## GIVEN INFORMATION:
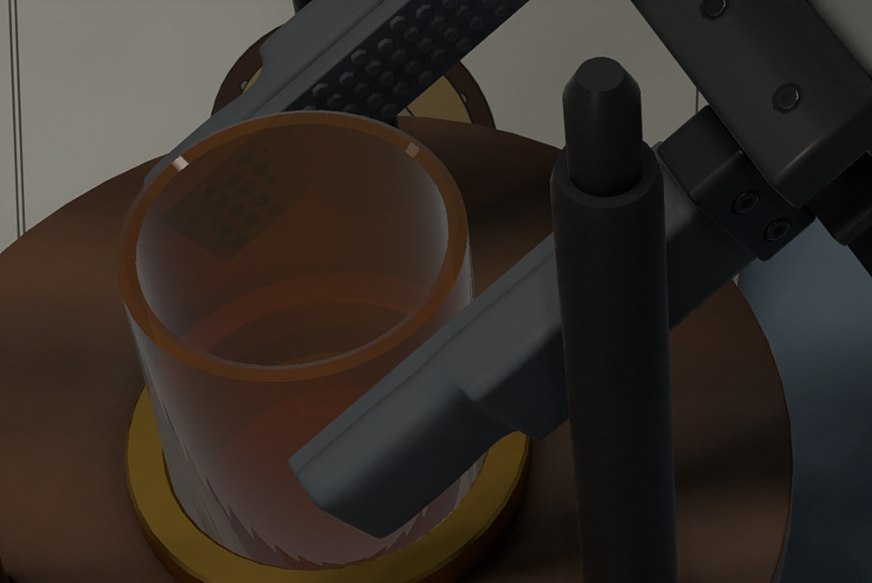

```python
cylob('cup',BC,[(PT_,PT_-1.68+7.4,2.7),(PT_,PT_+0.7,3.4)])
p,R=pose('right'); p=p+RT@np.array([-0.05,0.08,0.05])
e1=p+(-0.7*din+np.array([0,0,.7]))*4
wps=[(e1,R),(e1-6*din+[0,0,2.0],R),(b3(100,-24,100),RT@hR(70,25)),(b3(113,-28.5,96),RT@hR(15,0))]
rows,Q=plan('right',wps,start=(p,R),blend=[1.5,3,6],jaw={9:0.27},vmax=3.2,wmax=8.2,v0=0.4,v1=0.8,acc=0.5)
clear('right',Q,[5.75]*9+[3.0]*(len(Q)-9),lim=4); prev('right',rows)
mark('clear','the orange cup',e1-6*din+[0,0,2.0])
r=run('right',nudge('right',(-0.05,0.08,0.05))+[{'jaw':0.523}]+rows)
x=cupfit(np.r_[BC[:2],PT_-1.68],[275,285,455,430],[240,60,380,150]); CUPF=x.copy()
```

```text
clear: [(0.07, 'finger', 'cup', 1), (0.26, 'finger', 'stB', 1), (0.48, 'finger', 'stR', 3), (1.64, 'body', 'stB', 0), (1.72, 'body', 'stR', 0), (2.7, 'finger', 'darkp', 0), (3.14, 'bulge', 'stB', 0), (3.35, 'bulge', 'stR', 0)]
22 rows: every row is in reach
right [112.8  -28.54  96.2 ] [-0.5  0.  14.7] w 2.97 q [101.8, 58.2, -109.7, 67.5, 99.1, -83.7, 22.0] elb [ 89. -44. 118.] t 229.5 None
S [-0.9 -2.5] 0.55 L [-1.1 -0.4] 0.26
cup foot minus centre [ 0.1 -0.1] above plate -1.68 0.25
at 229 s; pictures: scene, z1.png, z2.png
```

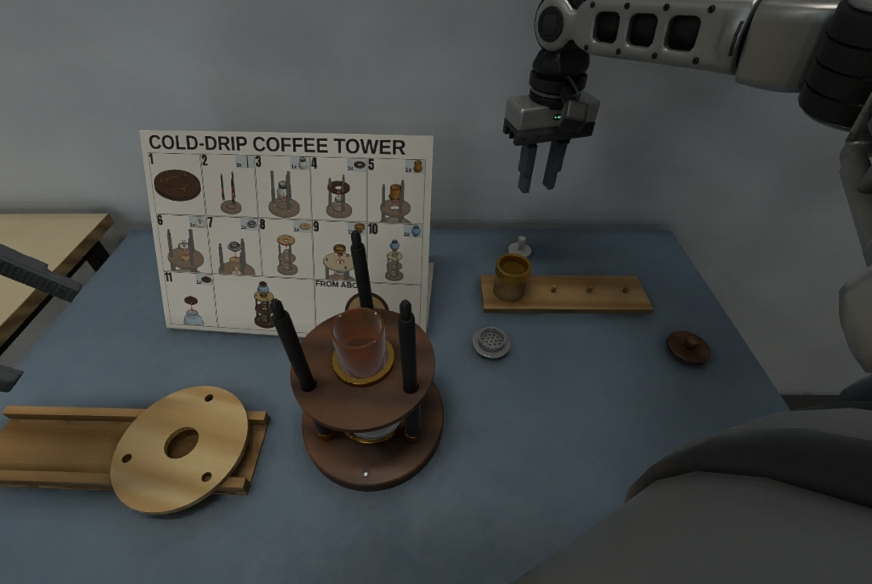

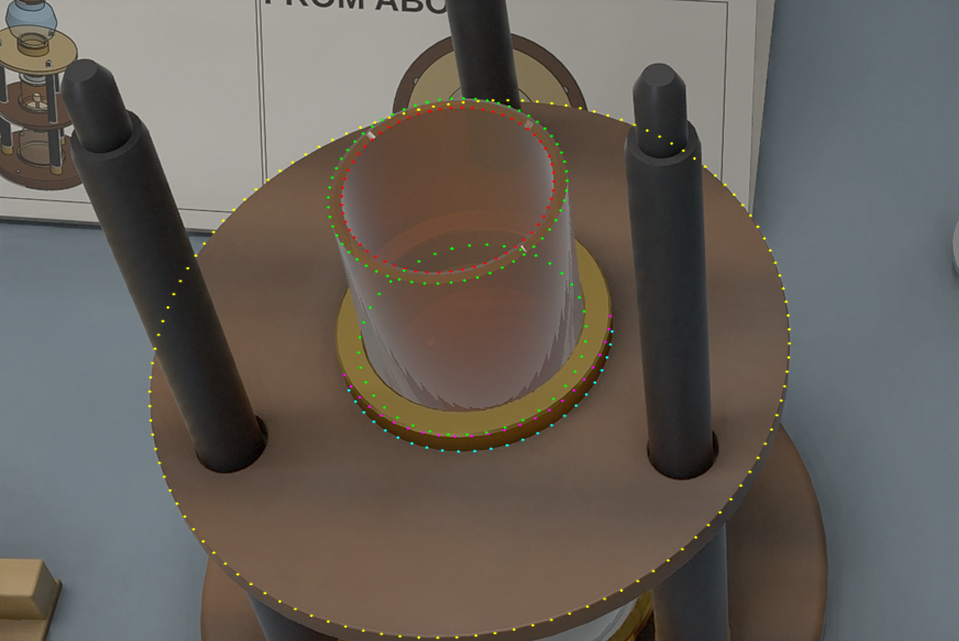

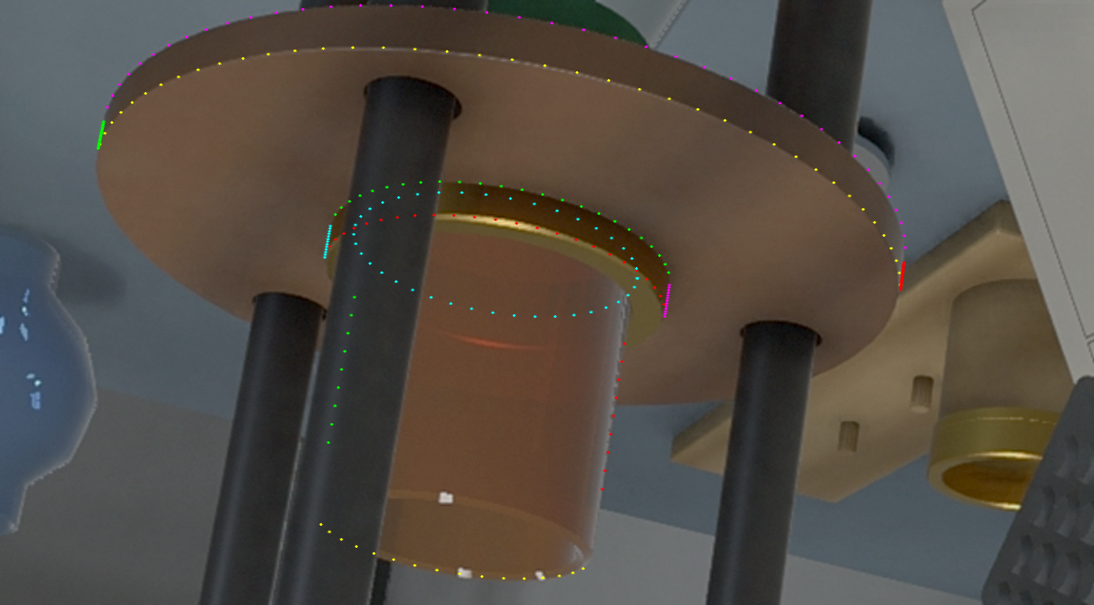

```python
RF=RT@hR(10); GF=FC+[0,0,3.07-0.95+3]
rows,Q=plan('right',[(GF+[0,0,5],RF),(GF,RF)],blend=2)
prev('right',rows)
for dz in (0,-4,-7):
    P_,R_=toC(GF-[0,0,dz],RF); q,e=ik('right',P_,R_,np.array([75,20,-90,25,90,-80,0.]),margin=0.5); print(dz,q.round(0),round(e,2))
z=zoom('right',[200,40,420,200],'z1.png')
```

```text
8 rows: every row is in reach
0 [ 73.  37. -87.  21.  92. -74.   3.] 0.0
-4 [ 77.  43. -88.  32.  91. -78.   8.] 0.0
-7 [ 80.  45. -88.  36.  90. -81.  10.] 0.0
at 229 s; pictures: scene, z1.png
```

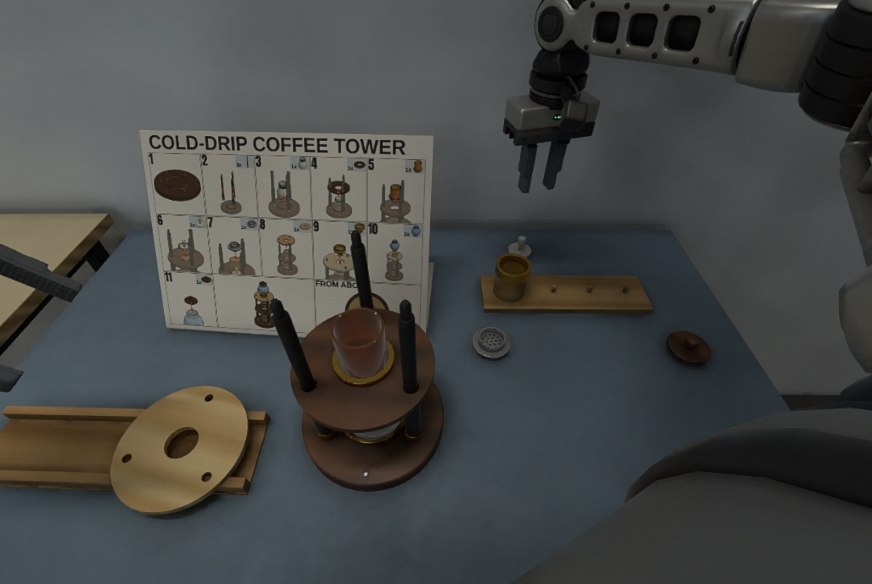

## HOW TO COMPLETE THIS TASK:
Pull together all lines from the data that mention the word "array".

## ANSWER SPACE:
p,R=pose('right'); p=p+RT@np.array([-0.05,0.08,0.05])
e1=p+(-0.7*din+np.array([0,0,.7]))*4
    P_,R_=toC(GF-[0,0,dz],RF); q,e=ik('right',P_,R_,np.array([75,20,-90,25,90,-80,0.]),margin=0.5); print(dz,q.round(0),round(e,2))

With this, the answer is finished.